Volume 1 - Stone Age to 1914
Research into the early history of Hayes was a voyage of discovery in which long forgotten archives were discovered and fascinating people encountered, who stimulated my enthusiasm for the people who once lived in Hayes. One highlight was a trip to Scotland, starting at Aberdeen University, moving to the North Highland Archives and finishing at Rattar. In the Fraser papers in Aberdeen can be found incredible details of the life of the villagers in Hayes over a period from the 1770s until Miss Marianne Fraser’s death at Hayes Grove in 1852. At Rattar the engaging Miss Finlayson provided wonderful anecdotes about the earlier history of the Traill family of Hayes Place.
It was easy to be sidetracked as people’s history unfolded and some like the eccentric Revd Thomas Hussey, Rector of Hayes 1831-54, became a detective story as I tried to discover why a man from an aristocratic background ended his life in penniless exile.
With my interest in early schooling, Beatrice Russell and Grace Knopp, gave the pupils’ view before the First World War and William Plant’s family added to my knowledge of the man who was headmaster from 1874 – 1919.
Included in Volume 1:
- The development of the manors of Baston and Pickhurst.
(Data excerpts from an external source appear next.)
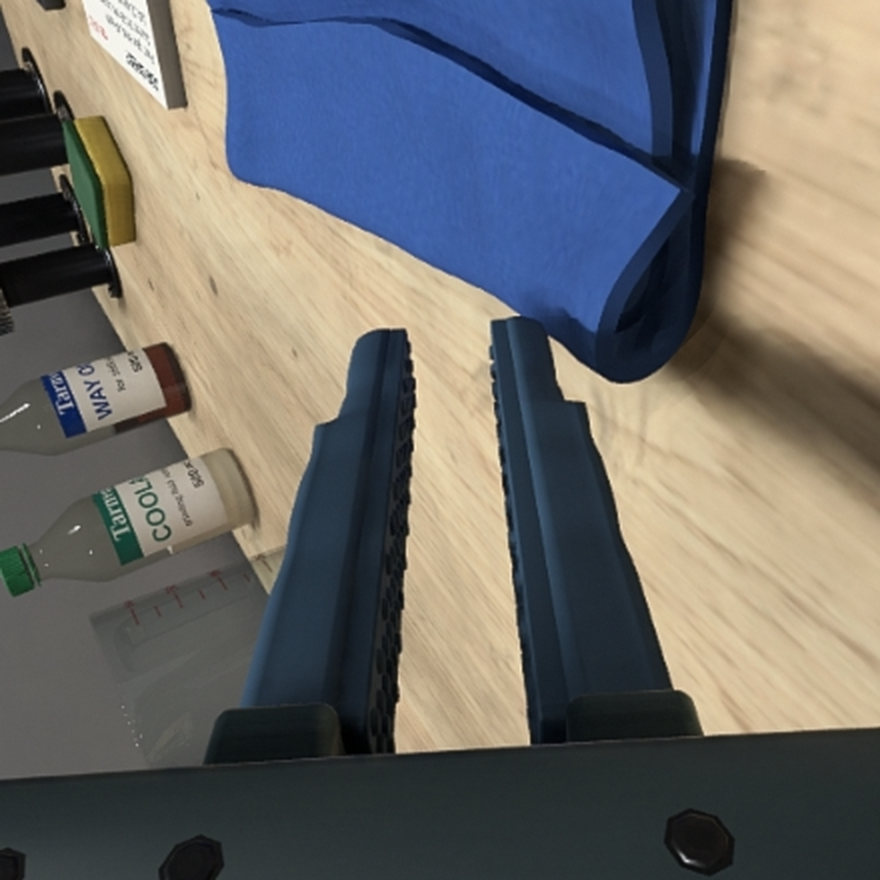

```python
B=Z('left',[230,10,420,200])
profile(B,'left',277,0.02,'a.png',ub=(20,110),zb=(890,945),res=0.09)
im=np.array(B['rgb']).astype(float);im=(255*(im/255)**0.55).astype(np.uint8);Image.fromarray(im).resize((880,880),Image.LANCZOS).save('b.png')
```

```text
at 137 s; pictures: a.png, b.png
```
The painting shows Pickhurst Manor from a watercolour in 1841.
(Painting: Kadwell Portfolio, Bromley Library Archives from St Mary the Virgin, Hayes Church)
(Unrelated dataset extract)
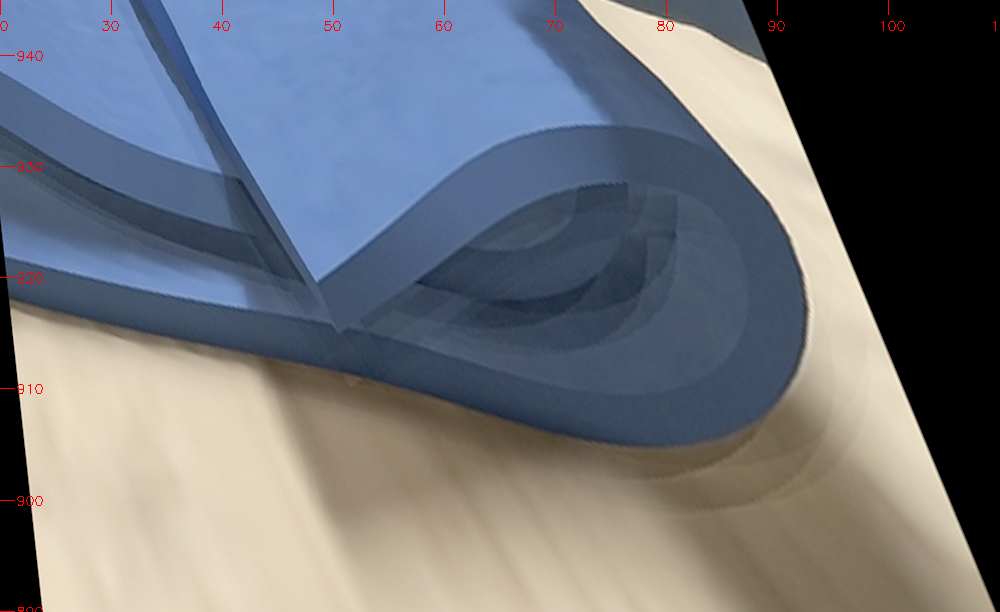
- The growing importance of Hayes Place, especially from the time of Prime Minister, William Pitt, Earl of Chatham who bought the house in 1754 and died there in 1778. His son, William Pitt the Younger, was born at Hayes Place in 1759 and became the youngest prime minister ever in 1783.
- Life of the villagers, care for the poor, the workhouse and the village school. One of the earliest Hayes Village School photographs shows Mrs Eliza Plant who became head of the Infants in 1874 and Revd George Varenne Reed who died in 1887.
(Photograph: Miss M Fuller)
- The efffect of wars, including the Napoleonic War, and recruitment into the army and navy.
- Transport changes, including the arrival of the motor car and the coming of the railway. The 1900 Stirling Panhard was one of the many cars owned by Everard Hambro of Hayes Place.
(Photograph: R Manning)
- The development of the church, effect of the reformation under King Henry VIII, controversies in the seventeenth century and the Victorian enlargements designed by George Gilbert Scott and his son John Oldrid. The painting shows the Early Victorian Hayes Church.
(Painting: Hayes Church Archives)
Notable people who have lived in Hayes
- Robert Hall, Master of the Grocer’s Livery Company 1604
- Cuthbert Burbage (link to the Globe Theatre and William Shakespeare)
- Elizabeth Montague, ‘Queen of the Blue Stockings’
- William Pitt the Elder, Earl of Chatham and his son William, youngest Prime Minister
- John Bowdler at Pickhurst Manor 1791 to 1813
- Vicary Gibbs of Hayes Court, Chief Justice of the Common Pleas
(Drawing: Kadwell Portfolio, Bromley Library Archives)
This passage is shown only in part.